见孙泉不说话,也没将人送去报官,就知道这位坊长主张私了。这是对谁都好的万全法子。给他留了面子,有个吃了官司的婆娘,在生意场上,他名声受累是肯定的。还要跟那些人做交易换取这婆娘的平安,用来表演他朱贵是个重情义的好丈夫。可是他不愿意!那些人就是毒蛇,吐着信子,准备好毒药,等着你上门去求他。没有合他们心意的条件,他们是不会放弃折磨你的任何机会。还想换个自由身,为金宝谋个出身,今天这事处理不好,这些全部免谈。这等毒妇,只会拖他的后腿,要来何用?
“这可真是我娘子的不是了。哎!我一年到头在外面忙,她一个女人帮我守着家,带着儿子,孤苦伶仃得过日子。

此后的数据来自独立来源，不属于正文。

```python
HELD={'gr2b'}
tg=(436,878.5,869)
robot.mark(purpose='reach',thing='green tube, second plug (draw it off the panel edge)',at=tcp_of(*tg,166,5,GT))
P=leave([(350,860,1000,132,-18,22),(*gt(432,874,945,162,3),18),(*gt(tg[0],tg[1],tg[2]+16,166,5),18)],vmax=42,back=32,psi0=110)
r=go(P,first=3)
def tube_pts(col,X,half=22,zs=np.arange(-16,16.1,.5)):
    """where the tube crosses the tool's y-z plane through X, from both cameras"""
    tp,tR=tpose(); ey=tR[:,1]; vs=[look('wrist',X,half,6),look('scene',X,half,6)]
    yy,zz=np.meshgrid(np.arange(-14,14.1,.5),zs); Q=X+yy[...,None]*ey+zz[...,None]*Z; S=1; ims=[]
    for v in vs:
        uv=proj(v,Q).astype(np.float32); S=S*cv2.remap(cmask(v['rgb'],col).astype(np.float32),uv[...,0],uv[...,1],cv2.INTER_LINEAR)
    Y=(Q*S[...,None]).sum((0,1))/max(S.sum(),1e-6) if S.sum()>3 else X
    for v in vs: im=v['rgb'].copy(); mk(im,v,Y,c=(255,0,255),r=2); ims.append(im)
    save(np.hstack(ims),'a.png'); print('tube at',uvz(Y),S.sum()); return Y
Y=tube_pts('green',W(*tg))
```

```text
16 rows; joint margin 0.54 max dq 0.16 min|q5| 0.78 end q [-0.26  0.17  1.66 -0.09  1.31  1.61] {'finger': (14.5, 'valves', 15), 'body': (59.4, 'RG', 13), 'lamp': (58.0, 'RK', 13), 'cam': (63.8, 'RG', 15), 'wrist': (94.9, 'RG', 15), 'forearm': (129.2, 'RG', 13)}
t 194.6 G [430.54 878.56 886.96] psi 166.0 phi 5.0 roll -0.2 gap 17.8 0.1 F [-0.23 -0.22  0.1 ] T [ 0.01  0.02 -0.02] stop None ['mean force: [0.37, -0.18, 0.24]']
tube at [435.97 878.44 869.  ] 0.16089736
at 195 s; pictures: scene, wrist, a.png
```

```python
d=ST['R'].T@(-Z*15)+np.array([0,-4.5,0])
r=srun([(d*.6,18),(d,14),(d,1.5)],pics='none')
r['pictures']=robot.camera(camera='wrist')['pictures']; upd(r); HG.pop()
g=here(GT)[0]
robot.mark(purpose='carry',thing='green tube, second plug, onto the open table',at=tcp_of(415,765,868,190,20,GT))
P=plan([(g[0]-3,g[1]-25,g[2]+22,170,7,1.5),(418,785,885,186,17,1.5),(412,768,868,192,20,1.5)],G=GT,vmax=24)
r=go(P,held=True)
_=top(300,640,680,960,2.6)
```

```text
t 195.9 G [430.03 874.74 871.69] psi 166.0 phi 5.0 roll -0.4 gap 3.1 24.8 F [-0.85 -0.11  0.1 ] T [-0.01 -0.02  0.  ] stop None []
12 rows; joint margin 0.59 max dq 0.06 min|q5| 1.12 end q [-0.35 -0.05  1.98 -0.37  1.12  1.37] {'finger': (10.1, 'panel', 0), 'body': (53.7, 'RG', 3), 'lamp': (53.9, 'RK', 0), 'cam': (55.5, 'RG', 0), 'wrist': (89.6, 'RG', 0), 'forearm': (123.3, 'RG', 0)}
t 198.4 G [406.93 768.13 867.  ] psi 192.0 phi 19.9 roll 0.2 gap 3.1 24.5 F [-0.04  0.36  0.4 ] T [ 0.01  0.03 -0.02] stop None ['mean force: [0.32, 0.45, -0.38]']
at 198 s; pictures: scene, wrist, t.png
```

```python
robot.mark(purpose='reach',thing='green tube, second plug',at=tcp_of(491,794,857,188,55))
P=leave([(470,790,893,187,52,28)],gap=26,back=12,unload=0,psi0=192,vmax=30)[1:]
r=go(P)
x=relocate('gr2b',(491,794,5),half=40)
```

她平日里也是个通情达理,大门不出二门不迈的闲惠娘子,今天这是怎么了,做下如此荒唐的事?”朱贵低眉顺眼,沉痛得说道。
“你是没看见,厉害着呢。时不时得就到咱们坊里耍威风,要么吵吵着要涨租金,要么不分老幼尊卑想骂谁就骂谁。今天大家伙都看着,就是她上门来找人家兰秀云的晦气。让人驳了面子,她就动了手。”
“就是,哪像是个有头有脸的掌柜家的娘子,分明就是个泼妇。”
“租金说涨就涨,也不看看今年这个年景?这就是想把咱们这些老街坊逼走嘛。”
“掌柜的,你这媳妇可我们谁都不敢惹啊。”
“刚才还在讲,你是多有本事,跟那薛家关系好,她可不怕上衙门。还拿她二哥来吓唬咱们。朱贵你以前也在这个小院里住过。可不能这么对待老街坊啊。”
大家伙见朱贵态度诚肯,就忍不住控诉起这张翠翠的恶形恶状来。朱贵一听就明白是怎么会事了。这张翠翠跟她那个蠢材哥哥一个模样,仗着日子好过了,就开始胡作非为祸害邻里。上次钱家的事,就是他们兄妹二人挑的事,虽说背后有人指使,可是他们两个做事之前不和他商量,事情办得又龌龊下作。最后,这个屎盆子还是要往他身上扣。若是有人查到此事,一个与官员勾结暗害忠良的罪名,他想甩也甩不掉。想到这儿,朱贵突然觉得心累,嫌恶看了一眼偷偷哭泣的张翠翠。
见他委屈无奈的样子,大家伙的气愤降了几分。看来他确实不知道这张翠翠兄妹两个平日里的德性。哎,摊上这么个老娘们,也是家门不幸啊。
“坊长,诸位邻居,都怪我太忙,对家里的事少操了心,贱内免不了心生怨恨行为无度,给大家添麻烦了。今日之事,受害的是王家的母女,听大家所言,怕是伤得很重。要论起来我还要叫大水一声‘兄长’,这伤者也就是我的嫂子和侄女。发生了这等事情,我是愧疚难当。
翠翠平时也是个温柔体贴的人,这其中定是有什么误会,才让她犯下过错。我先在这儿给大家赔个不是。待我看看嫂子和侄女伤势如何,万不可耽误了诊治。至于翠翠,等我大哥回来,再看怎么处置她。不管什么惩罚,我朱贵一并承担,决无二话。”朱贵一番言语让大家都吃了定心丸,只要认帐就行。朱王两家商量好,只要是好人没吃亏,他们这些人也就没白操心。大家伙就是想看看,这朱贵是不是真得坏了心肠,干什么事都无所顾忌。这么一看,这人还是讲理的。
“不用你看!依你这么说,张翠翠还是个好人了,今天完全是她吃错东西,一时性起才来打人的?”虚弱的女声响起,原来是兰秀云扶在门框上,正要出门来。
“哎哟!你咋起来了?这身子骨都弱成啥样了,别再伤了筋骨。”杨家婶子赶紧上扶住兰秀云,将好托着走到朱贵和孙泉前。